中国2026年上半年32個省級行政区最新GDPデータが出た。地域経済の発展に明らかな構造的変化が現れている。中央社の報道によると、中国安徽省の上半年GDPは2.7兆元人民幣に達し、約330億元の差で湖南省を逆転。湖南が長年安定して維持してきたトップ10入りを正式に破った。
この経済の再編は、資源やインフラ、重工業に依存する従来の成長モデルが次第に変化し、科学技術の革新、新興産業、デジタル経済を中核とする新しい競争軸が地域間の競争秩序を再構築していることを示している。

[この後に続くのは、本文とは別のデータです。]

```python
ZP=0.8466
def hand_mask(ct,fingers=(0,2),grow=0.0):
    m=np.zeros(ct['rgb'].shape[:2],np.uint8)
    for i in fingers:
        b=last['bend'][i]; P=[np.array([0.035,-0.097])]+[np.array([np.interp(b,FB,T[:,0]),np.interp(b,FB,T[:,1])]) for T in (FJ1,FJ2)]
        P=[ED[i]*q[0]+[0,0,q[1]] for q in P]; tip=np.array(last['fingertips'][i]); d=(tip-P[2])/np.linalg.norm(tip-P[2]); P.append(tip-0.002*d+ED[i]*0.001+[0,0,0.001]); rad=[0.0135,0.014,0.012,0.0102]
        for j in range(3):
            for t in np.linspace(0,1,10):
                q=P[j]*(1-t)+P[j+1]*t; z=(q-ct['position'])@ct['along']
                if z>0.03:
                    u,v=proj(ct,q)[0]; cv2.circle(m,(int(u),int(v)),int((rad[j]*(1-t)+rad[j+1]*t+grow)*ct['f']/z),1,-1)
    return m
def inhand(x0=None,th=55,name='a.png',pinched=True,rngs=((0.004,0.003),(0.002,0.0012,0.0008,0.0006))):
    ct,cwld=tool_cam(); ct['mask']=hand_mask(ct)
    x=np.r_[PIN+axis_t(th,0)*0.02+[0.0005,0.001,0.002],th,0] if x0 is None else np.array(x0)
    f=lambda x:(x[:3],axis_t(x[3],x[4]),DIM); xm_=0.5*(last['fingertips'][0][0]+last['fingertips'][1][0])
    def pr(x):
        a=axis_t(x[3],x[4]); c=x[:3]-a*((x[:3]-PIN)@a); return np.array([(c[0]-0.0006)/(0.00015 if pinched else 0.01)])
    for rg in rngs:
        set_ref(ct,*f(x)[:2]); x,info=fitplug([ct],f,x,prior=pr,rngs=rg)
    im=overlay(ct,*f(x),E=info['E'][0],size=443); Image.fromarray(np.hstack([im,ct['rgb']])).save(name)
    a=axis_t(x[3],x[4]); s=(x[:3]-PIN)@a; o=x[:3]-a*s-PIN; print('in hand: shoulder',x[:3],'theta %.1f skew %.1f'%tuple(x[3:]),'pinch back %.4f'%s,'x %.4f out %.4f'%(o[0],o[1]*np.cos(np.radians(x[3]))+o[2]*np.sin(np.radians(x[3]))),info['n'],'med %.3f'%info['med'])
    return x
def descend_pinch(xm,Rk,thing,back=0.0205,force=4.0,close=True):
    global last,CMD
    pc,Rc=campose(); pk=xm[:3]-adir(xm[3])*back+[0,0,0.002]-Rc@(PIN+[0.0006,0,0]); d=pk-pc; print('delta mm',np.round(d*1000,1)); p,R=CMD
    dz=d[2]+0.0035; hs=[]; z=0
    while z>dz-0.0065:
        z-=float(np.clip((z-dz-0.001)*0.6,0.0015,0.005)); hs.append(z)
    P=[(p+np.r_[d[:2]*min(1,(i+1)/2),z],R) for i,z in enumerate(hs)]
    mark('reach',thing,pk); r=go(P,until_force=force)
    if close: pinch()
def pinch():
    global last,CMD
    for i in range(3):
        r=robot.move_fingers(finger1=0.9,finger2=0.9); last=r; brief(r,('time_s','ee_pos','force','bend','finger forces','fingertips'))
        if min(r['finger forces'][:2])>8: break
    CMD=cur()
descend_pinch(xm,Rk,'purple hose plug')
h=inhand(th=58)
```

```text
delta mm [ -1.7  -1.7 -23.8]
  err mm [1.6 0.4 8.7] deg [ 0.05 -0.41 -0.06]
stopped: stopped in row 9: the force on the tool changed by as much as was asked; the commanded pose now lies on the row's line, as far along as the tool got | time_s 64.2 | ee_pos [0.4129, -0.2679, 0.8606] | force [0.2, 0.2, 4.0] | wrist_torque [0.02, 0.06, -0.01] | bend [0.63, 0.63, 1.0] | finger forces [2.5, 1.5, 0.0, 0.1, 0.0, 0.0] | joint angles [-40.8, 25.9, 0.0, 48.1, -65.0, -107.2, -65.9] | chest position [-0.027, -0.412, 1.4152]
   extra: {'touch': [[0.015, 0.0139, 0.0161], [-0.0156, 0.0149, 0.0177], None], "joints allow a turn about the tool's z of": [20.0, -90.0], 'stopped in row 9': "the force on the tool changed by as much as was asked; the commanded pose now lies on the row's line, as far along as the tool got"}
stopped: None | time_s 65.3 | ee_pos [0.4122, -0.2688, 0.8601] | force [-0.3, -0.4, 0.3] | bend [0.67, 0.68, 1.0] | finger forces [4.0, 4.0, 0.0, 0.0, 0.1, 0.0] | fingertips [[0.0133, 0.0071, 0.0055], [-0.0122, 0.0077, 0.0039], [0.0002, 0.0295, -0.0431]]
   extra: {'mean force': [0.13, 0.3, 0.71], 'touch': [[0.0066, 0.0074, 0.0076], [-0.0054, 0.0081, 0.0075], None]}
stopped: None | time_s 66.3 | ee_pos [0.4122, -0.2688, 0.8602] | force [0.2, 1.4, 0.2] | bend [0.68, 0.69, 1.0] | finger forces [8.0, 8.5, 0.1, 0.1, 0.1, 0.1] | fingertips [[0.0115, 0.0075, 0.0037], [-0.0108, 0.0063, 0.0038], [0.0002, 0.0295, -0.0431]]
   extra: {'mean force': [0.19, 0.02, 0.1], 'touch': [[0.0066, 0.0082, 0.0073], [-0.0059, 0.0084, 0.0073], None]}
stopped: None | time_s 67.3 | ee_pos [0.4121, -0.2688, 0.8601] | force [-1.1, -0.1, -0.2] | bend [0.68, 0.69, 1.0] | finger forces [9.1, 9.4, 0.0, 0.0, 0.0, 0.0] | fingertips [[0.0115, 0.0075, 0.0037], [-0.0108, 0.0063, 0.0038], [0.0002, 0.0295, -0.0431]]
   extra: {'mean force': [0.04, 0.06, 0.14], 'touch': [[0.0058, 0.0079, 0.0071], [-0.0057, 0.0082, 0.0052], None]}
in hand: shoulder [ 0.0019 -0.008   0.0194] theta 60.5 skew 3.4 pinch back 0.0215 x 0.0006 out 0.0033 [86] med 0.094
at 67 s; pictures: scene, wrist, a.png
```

中国上半年GDPトップ10の省区は、順に広東(7.2兆)、江蘇(7.03兆)、山東(5.3兆)、浙江(4.7兆)、四川(3.3兆)、河南(3.3兆)、湖北(3.1兆)、福建(2.9兆)、上海(2.7兆)、安徽(2.7兆)となった。
2025年には湖南が安徽に対して2300億元以上のリードを保っていたが、2026年上半期には安徽が湖南を約330億元人民幣上回る結果となり、強力な逆襲の勢いを見せている。
データによると、安徽省の上半年における「高技術製造業」の規模以上工業付加価値の伸び率は前年比44.6%に達し、規模以上工業全体の成長への貢献率は55.9%に上った。
安徽省の2大新興産業が爆発的成長!貢献率5割超
中国メディアの総合報道によると、安徽省が近年重点的に展開してきた新興産業が豊作期を迎えた。2026年上半年、安徽省の「自動車生産台数」は168.67万台、「新エネルギー自動車生産台数」は88.18万台、「自動車輸出台数」は100.6万台、「自動車輸出額」は1043.6億元人民幣に達した。この4つの指標はすべて中国全国で1位となった。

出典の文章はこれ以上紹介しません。